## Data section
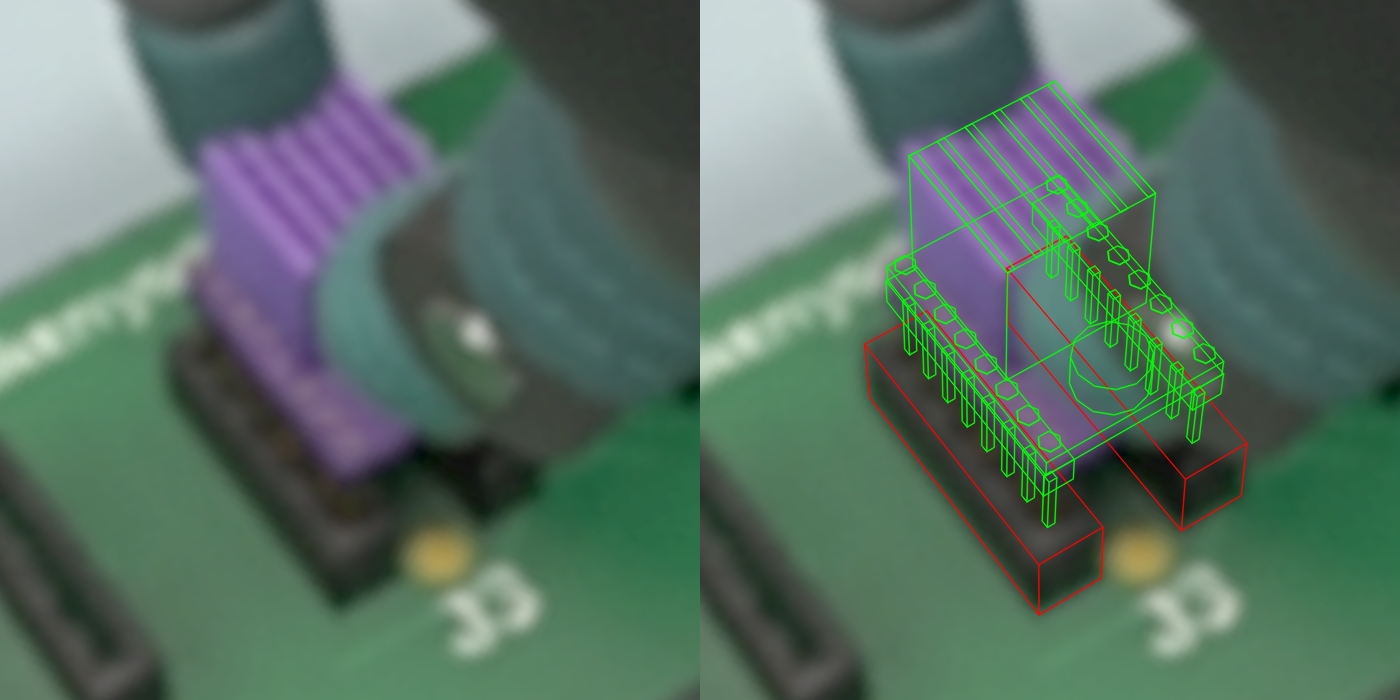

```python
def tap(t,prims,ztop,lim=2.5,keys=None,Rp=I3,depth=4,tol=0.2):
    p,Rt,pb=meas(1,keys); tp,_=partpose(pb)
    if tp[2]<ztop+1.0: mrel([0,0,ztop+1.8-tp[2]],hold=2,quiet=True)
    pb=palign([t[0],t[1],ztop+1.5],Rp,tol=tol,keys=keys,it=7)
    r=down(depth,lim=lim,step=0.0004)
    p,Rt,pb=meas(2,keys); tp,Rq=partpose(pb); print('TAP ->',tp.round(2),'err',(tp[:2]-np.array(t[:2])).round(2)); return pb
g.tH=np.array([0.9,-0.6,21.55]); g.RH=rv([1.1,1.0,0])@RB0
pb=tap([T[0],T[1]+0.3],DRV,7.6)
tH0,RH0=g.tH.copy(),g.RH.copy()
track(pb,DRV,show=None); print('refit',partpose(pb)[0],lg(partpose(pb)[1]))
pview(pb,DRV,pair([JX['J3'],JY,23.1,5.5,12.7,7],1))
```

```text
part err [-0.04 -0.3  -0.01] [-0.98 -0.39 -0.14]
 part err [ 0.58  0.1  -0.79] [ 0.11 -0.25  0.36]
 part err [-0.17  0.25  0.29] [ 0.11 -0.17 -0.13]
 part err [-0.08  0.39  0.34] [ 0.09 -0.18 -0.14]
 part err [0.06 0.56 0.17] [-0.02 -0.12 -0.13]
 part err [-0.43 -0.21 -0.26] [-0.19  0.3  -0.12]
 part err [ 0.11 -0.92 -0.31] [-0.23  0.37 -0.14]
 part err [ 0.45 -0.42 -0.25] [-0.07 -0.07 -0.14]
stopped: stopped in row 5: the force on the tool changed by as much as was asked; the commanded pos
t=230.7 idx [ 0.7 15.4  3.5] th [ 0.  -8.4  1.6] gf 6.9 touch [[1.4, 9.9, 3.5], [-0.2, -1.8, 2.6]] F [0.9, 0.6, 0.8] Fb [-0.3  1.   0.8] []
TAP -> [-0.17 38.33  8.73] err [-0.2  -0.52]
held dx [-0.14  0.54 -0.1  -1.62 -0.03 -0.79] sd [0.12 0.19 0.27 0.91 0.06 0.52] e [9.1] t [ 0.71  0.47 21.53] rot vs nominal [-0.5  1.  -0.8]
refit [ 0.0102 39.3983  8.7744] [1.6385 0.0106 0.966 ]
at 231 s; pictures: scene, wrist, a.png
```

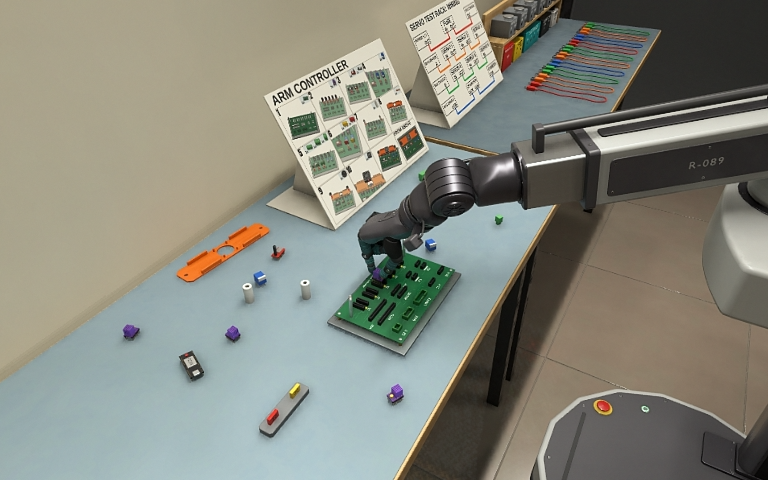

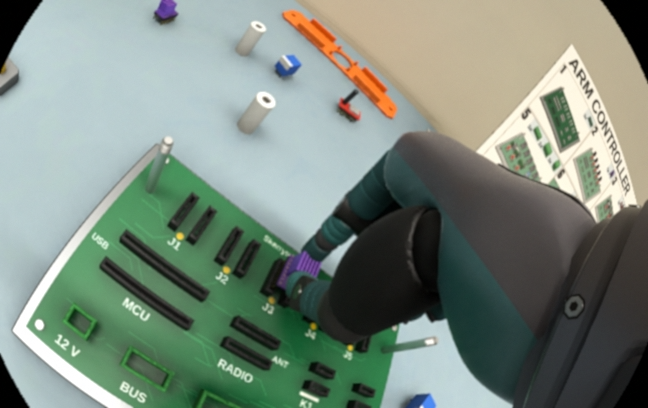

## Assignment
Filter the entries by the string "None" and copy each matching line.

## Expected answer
def tap(t,prims,ztop,lim=2.5,keys=None,Rp=I3,depth=4,tol=0.2):
track(pb,DRV,show=None); print('refit',partpose(pb)[0],lg(partpose(pb)[1]))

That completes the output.